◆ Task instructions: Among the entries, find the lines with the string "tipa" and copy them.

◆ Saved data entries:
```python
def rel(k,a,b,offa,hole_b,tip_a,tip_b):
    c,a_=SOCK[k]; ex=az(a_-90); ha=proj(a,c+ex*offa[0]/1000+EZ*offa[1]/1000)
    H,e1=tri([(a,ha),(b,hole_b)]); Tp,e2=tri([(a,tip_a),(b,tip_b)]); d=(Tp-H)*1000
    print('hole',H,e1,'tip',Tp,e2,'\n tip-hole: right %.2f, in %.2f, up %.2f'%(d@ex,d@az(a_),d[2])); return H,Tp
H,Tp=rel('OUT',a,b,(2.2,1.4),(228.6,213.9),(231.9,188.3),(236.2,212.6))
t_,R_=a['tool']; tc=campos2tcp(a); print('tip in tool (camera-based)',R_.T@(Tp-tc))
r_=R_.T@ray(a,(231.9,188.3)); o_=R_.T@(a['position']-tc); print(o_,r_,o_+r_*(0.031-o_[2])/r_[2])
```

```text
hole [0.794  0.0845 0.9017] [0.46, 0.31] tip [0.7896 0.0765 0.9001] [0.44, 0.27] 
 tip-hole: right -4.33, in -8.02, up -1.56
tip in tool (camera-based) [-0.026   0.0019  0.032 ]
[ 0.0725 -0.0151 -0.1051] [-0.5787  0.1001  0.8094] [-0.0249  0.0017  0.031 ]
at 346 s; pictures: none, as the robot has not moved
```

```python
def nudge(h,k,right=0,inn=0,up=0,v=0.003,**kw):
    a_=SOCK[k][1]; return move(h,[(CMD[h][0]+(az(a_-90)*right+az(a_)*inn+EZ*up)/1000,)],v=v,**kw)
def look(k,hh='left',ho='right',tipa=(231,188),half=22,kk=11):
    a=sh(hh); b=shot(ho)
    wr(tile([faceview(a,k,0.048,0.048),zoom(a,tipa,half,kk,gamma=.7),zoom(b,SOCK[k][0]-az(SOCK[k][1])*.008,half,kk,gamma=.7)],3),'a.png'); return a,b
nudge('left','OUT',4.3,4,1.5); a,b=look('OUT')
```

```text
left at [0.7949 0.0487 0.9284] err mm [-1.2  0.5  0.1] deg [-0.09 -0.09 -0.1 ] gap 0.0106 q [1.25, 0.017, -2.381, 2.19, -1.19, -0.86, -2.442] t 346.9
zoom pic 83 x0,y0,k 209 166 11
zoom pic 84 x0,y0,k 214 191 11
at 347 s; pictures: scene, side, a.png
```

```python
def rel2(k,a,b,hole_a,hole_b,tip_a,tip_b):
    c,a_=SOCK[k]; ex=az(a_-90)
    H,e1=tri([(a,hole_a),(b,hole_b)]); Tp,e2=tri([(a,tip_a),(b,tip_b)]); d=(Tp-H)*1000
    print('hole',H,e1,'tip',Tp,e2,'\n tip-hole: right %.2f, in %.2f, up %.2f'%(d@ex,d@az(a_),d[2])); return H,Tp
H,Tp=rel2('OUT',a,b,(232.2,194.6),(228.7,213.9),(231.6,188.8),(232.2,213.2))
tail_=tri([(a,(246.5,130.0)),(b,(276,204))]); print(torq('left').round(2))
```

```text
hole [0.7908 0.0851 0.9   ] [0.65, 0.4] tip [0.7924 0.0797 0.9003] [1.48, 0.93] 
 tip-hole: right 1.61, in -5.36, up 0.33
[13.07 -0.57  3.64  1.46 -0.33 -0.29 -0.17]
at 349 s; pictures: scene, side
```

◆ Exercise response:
def look(k,hh='left',ho='right',tipa=(231,188),half=22,kk=11):
    wr(tile([faceview(a,k,0.048,0.048),zoom(a,tipa,half,kk,gamma=.7),zoom(b,SOCK[k][0]-az(SOCK[k][1])*.008,half,kk,gamma=.7)],3),'a.png'); return a,b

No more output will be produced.